Annie was certain that it would be wrong to add fear of what Steve might demand from her to the pantheon of all the rest.
He was, and would be, her friend.
She slid her hands out of her sleeves again. She couldn’t reach out to him now, and she made an awkward little gesture instead.
‘I am here,’ she said simply. ‘Don’t go to a clinic.’
Over Steve’s shoulder she saw the woman with the knitting look up, curious. And with the intuitive quickness that seemed to link them now whether they wished it or not, Steve intercepted and understood Annie’s glance.
‘When did they unstrap your arm?’ he asked casually, nodding at it.
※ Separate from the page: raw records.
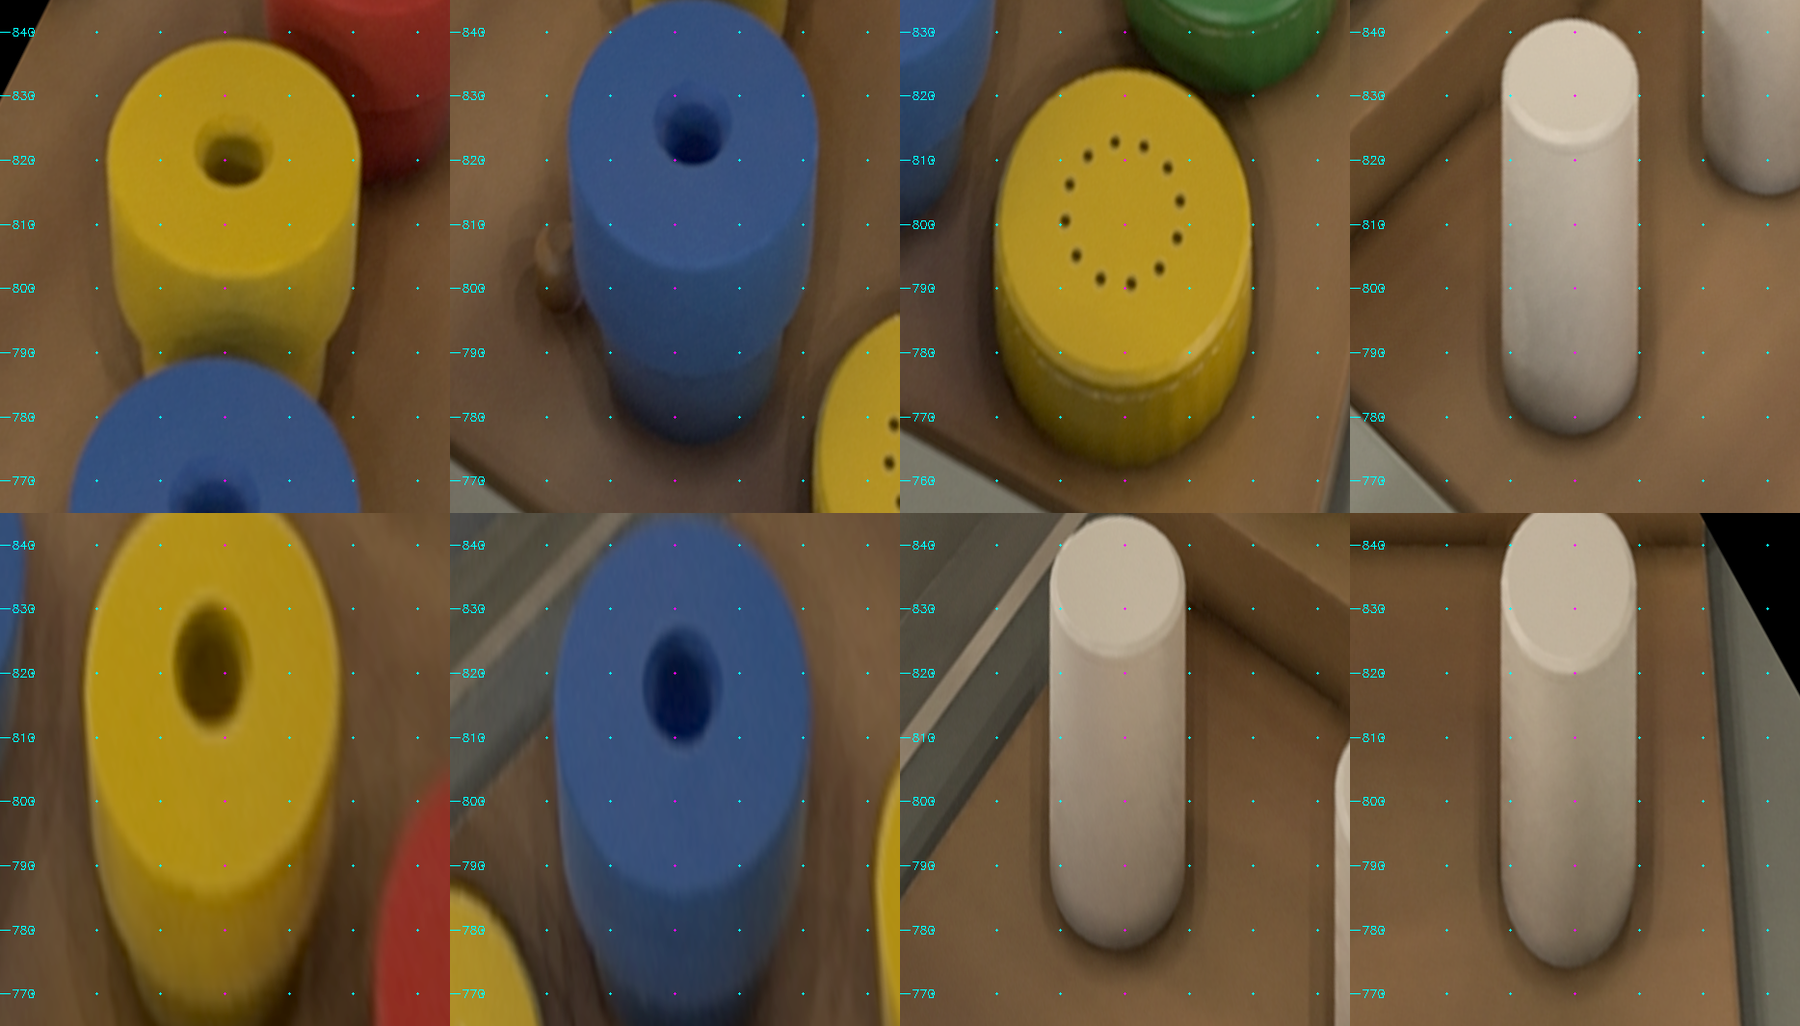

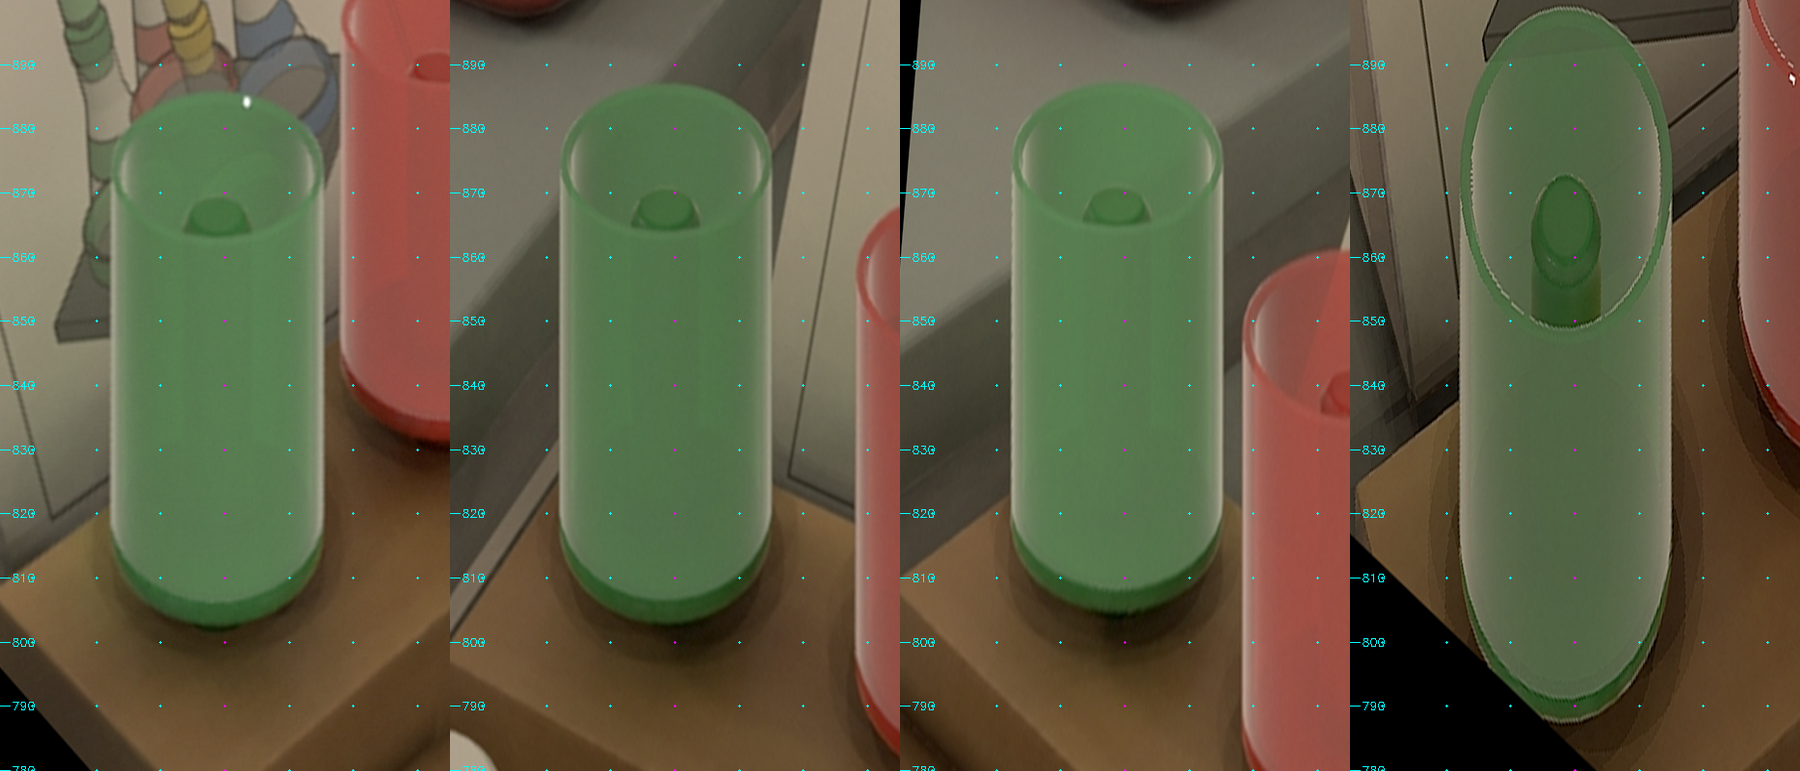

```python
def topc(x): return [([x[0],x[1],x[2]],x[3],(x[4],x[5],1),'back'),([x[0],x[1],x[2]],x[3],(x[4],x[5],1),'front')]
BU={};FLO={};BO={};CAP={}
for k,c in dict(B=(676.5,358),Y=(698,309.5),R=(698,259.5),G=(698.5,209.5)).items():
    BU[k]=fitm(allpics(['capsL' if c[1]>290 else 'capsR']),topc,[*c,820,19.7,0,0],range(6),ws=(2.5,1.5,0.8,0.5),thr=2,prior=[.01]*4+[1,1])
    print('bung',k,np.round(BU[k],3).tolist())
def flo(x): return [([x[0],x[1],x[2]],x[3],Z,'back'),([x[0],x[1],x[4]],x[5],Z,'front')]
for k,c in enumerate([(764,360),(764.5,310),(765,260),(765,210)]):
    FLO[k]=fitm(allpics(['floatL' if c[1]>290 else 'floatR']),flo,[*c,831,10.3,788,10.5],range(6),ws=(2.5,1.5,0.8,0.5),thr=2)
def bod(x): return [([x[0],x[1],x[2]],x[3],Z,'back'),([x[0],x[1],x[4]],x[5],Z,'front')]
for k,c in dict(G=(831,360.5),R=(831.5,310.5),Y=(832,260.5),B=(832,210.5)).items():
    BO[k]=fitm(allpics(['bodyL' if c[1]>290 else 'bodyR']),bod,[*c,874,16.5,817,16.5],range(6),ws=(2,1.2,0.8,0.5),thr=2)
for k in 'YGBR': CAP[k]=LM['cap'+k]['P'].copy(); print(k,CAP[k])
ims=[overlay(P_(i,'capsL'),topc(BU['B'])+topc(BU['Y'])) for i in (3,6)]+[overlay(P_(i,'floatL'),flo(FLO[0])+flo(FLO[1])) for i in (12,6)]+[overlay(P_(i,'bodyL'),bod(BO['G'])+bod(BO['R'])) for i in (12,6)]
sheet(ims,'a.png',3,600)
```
She took the opening gratefully. The progress of their injuries and illnesses was the common currency of ward conversation. Annie and the other women exchanged their latest details first thing in the morning and last thing at night, after the doctors’ rounds, and in between times when the nurses brought round the drugs trolley and the dressings packs.
‘This morning,’ she told him. ‘When the physio came round. It’s still strapped at the shoulder, but at least I can use the hand and elbow.’ Annie held out her arm, turning it stiffly. The woman looked down at her knitting again, uninterested. She had heard the details already.
‘That’s good news,’ Steve said. ‘They took me down to the physiotherapy room this morning. They had me pulling weights to and fro for hours, to get my arms and shoulders working.’